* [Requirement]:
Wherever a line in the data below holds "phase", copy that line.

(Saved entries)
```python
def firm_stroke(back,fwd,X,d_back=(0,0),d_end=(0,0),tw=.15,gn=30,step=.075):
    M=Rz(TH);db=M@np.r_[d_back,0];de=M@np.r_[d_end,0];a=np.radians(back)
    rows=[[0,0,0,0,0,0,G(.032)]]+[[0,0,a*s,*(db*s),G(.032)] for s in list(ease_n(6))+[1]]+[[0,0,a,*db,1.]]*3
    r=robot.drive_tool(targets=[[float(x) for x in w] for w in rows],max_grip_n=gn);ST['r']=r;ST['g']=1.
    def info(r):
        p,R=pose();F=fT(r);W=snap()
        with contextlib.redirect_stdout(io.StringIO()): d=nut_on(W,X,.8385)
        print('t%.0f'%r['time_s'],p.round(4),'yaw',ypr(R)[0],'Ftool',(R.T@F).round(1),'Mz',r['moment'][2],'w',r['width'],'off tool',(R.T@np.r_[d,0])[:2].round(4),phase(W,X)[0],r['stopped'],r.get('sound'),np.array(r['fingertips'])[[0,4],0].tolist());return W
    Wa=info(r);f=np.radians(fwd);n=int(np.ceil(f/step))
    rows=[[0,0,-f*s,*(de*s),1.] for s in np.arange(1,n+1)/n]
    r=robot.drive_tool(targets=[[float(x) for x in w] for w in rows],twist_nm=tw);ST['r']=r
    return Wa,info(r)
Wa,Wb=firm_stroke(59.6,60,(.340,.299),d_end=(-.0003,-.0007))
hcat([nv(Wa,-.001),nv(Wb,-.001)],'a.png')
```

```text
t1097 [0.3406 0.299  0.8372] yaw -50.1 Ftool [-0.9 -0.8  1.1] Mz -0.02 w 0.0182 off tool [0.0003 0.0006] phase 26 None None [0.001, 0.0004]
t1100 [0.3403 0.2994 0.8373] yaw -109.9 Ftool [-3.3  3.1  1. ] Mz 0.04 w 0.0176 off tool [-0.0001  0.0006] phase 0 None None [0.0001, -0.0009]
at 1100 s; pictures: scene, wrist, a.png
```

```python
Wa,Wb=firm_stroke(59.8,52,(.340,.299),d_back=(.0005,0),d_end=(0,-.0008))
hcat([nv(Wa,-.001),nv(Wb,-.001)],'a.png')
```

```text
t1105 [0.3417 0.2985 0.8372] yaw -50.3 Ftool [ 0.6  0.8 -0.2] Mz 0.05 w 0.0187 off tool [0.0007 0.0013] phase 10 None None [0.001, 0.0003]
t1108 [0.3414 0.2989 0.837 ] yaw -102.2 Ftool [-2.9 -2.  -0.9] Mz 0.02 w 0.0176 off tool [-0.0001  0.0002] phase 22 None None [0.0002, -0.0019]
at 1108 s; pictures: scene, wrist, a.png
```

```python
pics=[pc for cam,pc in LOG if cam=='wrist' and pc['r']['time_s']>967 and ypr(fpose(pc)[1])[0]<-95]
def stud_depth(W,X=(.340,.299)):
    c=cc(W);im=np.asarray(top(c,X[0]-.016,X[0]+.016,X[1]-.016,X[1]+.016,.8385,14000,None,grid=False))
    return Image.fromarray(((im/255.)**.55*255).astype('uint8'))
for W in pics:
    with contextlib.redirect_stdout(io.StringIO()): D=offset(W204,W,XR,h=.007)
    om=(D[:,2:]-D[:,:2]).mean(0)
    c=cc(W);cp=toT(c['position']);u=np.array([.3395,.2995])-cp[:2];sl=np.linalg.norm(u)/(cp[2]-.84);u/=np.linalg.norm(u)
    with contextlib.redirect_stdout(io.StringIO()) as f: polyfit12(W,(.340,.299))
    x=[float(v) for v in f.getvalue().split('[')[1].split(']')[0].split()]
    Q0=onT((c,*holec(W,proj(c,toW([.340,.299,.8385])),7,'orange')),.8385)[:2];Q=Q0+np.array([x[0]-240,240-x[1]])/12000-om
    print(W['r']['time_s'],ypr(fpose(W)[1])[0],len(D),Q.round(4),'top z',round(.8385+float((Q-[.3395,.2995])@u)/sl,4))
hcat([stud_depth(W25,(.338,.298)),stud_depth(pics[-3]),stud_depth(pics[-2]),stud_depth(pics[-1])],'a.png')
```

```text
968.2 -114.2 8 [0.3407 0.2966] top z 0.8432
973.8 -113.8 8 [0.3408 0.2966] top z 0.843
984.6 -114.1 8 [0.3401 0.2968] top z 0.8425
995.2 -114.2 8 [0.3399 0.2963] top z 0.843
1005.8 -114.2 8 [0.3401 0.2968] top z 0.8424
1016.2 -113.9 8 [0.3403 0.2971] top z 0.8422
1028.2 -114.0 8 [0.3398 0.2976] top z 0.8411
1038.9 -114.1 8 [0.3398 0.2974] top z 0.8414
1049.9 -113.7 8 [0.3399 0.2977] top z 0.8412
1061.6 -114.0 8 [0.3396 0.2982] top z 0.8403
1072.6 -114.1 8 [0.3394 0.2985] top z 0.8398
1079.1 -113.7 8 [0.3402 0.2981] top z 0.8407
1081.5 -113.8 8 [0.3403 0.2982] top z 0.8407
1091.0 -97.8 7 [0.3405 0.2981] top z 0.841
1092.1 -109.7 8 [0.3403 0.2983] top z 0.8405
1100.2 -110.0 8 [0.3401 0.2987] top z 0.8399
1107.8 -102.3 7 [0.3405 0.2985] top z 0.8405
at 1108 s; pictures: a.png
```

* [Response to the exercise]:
        print('t%.0f'%r['time_s'],p.round(4),'yaw',ypr(R)[0],'Ftool',(R.T@F).round(1),'Mz',r['moment'][2],'w',r['width'],'off tool',(R.T@np.r_[d,0])[:2].round(4),phase(W,X)[0],r['stopped'],r.get('sound'),np.array(r['fingertips'])[[0,4],0].tolist());return W
t1097 [0.3406 0.299  0.8372] yaw -50.1 Ftool [-0.9 -0.8  1.1] Mz -0.02 w 0.0182 off tool [0.0003 0.0006] phase 26 None None [0.001, 0.0004]
t1100 [0.3403 0.2994 0.8373] yaw -109.9 Ftool [-3.3  3.1  1. ] Mz 0.04 w 0.0176 off tool [-0.0001  0.0006] phase 0 None None [0.0001, -0.0009]
t1105 [0.3417 0.2985 0.8372] yaw -50.3 Ftool [ 0.6  0.8 -0.2] Mz 0.05 w 0.0187 off tool [0.0007 0.0013] phase 10 None None [0.001, 0.0003]
t1108 [0.3414 0.2989 0.837 ] yaw -102.2 Ftool [-2.9 -2.  -0.9] Mz 0.02 w 0.0176 off tool [-0.0001  0.0002] phase 22 None None [0.0002, -0.0019]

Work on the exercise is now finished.